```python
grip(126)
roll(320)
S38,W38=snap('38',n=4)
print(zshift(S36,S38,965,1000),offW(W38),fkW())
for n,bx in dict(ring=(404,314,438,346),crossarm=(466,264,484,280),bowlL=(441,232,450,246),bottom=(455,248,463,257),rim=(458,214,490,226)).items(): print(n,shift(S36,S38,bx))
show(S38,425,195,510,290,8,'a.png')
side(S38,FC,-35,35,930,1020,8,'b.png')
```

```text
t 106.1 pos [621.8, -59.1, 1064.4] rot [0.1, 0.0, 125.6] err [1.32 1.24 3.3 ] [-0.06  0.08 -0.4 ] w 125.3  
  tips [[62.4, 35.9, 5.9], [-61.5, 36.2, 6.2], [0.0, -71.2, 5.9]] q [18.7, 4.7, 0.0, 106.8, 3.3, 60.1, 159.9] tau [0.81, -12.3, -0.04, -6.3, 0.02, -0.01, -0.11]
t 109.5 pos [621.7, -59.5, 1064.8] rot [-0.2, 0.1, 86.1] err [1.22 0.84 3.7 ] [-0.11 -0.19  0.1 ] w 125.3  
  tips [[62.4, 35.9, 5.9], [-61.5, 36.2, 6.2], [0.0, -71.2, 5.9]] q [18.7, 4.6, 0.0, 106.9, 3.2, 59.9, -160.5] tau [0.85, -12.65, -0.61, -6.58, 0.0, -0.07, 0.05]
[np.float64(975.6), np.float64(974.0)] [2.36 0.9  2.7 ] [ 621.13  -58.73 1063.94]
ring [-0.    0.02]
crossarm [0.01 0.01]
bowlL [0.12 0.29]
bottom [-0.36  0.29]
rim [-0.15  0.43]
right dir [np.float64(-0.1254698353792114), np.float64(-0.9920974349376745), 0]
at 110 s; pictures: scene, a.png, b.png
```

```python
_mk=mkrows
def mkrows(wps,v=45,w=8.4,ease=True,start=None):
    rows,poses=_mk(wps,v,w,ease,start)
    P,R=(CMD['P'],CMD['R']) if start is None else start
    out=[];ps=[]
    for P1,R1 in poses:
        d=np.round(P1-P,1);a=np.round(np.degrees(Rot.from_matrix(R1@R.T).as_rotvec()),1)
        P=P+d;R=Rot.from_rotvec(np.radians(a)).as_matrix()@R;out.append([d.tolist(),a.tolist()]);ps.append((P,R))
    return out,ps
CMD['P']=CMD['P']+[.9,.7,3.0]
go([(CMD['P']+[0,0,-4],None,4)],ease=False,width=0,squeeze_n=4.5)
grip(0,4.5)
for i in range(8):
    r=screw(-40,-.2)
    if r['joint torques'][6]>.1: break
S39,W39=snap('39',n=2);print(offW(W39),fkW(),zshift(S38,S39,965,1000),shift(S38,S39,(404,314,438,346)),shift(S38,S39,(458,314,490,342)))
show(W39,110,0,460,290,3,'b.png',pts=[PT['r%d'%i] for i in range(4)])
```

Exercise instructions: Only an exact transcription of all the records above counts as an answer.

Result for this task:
```python
grip(126)
roll(320)
S38,W38=snap('38',n=4)
print(zshift(S36,S38,965,1000),offW(W38),fkW())
for n,bx in dict(ring=(404,314,438,346),crossarm=(466,264,484,280),bowlL=(441,232,450,246),bottom=(455,248,463,257),rim=(458,214,490,226)).items(): print(n,shift(S36,S38,bx))
show(S38,425,195,510,290,8,'a.png')
side(S38,FC,-35,35,930,1020,8,'b.png')
```

```text
t 106.1 pos [621.8, -59.1, 1064.4] rot [0.1, 0.0, 125.6] err [1.32 1.24 3.3 ] [-0.06  0.08 -0.4 ] w 125.3  
  tips [[62.4, 35.9, 5.9], [-61.5, 36.2, 6.2], [0.0, -71.2, 5.9]] q [18.7, 4.7, 0.0, 106.8, 3.3, 60.1, 159.9] tau [0.81, -12.3, -0.04, -6.3, 0.02, -0.01, -0.11]
t 109.5 pos [621.7, -59.5, 1064.8] rot [-0.2, 0.1, 86.1] err [1.22 0.84 3.7 ] [-0.11 -0.19  0.1 ] w 125.3  
  tips [[62.4, 35.9, 5.9], [-61.5, 36.2, 6.2], [0.0, -71.2, 5.9]] q [18.7, 4.6, 0.0, 106.9, 3.2, 59.9, -160.5] tau [0.85, -12.65, -0.61, -6.58, 0.0, -0.07, 0.05]
[np.float64(975.6), np.float64(974.0)] [2.36 0.9  2.7 ] [ 621.13  -58.73 1063.94]
ring [-0.    0.02]
crossarm [0.01 0.01]
bowlL [0.12 0.29]
bottom [-0.36  0.29]
rim [-0.15  0.43]
right dir [np.float64(-0.1254698353792114), np.float64(-0.9920974349376745), 0]
at 110 s; pictures: scene, a.png, b.png
```

```python
_mk=mkrows
def mkrows(wps,v=45,w=8.4,ease=True,start=None):
    rows,poses=_mk(wps,v,w,ease,start)
    P,R=(CMD['P'],CMD['R']) if start is None else start
    out=[];ps=[]
    for P1,R1 in poses:
        d=np.round(P1-P,1);a=np.round(np.degrees(Rot.from_matrix(R1@R.T).as_rotvec()),1)
        P=P+d;R=Rot.from_rotvec(np.radians(a)).as_matrix()@R;out.append([d.tolist(),a.tolist()]);ps.append((P,R))
    return out,ps
CMD['P']=CMD['P']+[.9,.7,3.0]
go([(CMD['P']+[0,0,-4],None,4)],ease=False,width=0,squeeze_n=4.5)
grip(0,4.5)
for i in range(8):
    r=screw(-40,-.2)
    if r['joint torques'][6]>.1: break
S39,W39=snap('39',n=2);print(offW(W39),fkW(),zshift(S38,S39,965,1000),shift(S38,S39,(404,314,438,346)),shift(S38,S39,(458,314,490,342)))
show(W39,110,0,460,290,3,'b.png',pts=[PT['r%d'%i] for i in range(4)])
```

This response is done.